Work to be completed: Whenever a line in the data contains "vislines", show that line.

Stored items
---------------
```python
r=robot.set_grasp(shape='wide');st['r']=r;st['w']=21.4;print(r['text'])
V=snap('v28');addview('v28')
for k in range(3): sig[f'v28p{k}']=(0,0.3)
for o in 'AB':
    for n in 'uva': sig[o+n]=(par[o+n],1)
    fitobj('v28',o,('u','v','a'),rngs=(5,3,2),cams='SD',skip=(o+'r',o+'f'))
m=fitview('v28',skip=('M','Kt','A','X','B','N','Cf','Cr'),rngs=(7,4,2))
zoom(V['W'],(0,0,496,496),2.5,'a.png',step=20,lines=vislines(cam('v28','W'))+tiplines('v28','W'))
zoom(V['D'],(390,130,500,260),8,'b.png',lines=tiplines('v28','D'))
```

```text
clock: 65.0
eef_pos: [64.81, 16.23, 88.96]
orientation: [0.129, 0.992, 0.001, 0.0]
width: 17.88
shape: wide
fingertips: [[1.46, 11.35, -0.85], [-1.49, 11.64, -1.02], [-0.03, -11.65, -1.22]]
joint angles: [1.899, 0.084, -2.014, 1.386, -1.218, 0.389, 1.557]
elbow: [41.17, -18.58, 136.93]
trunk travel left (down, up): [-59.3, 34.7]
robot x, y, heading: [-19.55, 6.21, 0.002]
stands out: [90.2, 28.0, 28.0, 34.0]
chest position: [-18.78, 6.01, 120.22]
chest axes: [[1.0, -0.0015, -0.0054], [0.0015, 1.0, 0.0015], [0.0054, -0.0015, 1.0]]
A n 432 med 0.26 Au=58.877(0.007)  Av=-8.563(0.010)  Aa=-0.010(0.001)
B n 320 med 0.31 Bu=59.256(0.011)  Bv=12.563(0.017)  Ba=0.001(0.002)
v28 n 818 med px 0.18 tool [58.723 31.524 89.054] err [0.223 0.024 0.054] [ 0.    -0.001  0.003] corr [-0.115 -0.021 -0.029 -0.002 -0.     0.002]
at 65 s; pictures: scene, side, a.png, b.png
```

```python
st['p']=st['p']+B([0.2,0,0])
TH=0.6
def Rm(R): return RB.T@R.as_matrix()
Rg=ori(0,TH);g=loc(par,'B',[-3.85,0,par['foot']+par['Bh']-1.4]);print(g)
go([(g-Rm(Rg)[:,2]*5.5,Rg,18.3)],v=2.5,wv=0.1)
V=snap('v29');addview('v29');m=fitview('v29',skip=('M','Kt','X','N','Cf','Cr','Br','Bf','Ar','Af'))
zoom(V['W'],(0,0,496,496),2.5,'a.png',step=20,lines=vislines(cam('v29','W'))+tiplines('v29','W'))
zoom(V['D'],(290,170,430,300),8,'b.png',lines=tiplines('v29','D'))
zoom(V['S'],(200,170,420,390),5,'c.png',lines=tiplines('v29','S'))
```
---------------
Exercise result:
zoom(V['W'],(0,0,496,496),2.5,'a.png',step=20,lines=vislines(cam('v28','W'))+tiplines('v28','W'))
zoom(V['W'],(0,0,496,496),2.5,'a.png',step=20,lines=vislines(cam('v29','W'))+tiplines('v29','W'))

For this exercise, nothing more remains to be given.